It is odd what you remember. The twenty tiny cherry-red pills I had to swallow with milk during for five days after each infusion. (These were steroids. They were deeply un-fun, let me tell you). The Piriton chaser injection just ahead of the main infusion, 'to send you away with the fairies, my lover', as one nurse put it. She wasn't wrong. 

Most of all I remember the swathes of bright blue clothing every nurse had to wrap themselves in each time they began the course of injections. When I asked why this was necessary I was told it was because the chemicals were so poisonous they would burn through ordinary clothing if spilt. 'And to clean it up we would have to shut the whole ward down. For a day.'

Mostly I looked forward to being away with the fairies.

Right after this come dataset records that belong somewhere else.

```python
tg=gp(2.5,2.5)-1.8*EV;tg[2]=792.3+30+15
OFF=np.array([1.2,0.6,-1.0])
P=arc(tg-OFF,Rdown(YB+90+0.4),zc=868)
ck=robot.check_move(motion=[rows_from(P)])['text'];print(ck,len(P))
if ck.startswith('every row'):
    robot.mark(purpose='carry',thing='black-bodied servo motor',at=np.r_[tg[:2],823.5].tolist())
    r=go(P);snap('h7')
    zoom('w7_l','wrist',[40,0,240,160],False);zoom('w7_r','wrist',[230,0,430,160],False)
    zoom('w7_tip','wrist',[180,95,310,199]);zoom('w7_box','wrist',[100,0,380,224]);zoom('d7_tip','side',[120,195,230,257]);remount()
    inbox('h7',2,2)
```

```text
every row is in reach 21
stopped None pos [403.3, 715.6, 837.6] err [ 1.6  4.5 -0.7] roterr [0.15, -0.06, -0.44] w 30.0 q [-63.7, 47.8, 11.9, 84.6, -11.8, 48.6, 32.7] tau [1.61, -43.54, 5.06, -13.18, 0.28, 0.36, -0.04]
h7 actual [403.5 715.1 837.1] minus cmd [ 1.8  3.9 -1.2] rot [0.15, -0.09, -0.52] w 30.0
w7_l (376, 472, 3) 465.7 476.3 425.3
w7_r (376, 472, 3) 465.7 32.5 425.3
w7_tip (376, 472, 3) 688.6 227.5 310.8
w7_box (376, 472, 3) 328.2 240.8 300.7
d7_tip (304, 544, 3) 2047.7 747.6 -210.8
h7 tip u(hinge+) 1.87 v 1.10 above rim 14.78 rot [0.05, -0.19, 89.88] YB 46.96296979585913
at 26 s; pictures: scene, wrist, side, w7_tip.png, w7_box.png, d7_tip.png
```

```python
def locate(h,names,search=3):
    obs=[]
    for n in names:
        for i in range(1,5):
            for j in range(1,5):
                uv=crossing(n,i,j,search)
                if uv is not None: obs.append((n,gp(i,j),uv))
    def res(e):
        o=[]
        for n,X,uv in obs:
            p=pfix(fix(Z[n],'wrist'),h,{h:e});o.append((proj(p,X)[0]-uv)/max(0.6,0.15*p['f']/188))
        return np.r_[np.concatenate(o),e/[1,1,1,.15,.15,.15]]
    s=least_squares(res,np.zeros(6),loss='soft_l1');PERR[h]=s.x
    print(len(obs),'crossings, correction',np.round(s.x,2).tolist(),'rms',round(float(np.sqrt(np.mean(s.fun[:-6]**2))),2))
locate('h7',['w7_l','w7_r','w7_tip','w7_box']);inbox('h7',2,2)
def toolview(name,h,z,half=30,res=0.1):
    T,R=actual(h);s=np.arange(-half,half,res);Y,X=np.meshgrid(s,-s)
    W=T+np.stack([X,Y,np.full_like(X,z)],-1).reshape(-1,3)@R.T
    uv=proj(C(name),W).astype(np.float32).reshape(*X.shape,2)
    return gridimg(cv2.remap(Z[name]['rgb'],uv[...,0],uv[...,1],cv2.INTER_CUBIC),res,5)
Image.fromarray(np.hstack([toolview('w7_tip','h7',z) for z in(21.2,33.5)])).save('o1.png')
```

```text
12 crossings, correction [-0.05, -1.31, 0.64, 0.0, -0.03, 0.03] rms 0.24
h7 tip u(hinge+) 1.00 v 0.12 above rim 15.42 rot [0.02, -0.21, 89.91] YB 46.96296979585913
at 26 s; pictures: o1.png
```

I had come across Julia Darling's marvellous poem 'Chemotherapy' nearly a year before I fully understood what she was talking about. There is not much I need to add to it, except to say I think 'the smallest things are gifts' sums up for me the entire universe of pain, gratitude, suffering, relief, anxiety and humour which the word 'cancer' registers in me.

Chemotherapy

 

I did not imagine being bald

at forty four. I didn’t have a plan.

Perhaps a scar or two from growing old,

hot flushes. I’d sit fluttering a fan.

 

But I am bald, and hardly ever walk

by day, I’m the invalid of these rooms.

stirring soups, awake in the half dark,

not answering the phone when it rings.

 

I never thought that life could get this small,

that I would care so much about a cup,

the taste of tea, the texture of a shawl,

and whether or not I should get up.

 

I’m not unhappy. I have learnt to drift

and sip. The smallest things are gifts.

 

from Sudden Collapses in Public Places  (Arc, 2003)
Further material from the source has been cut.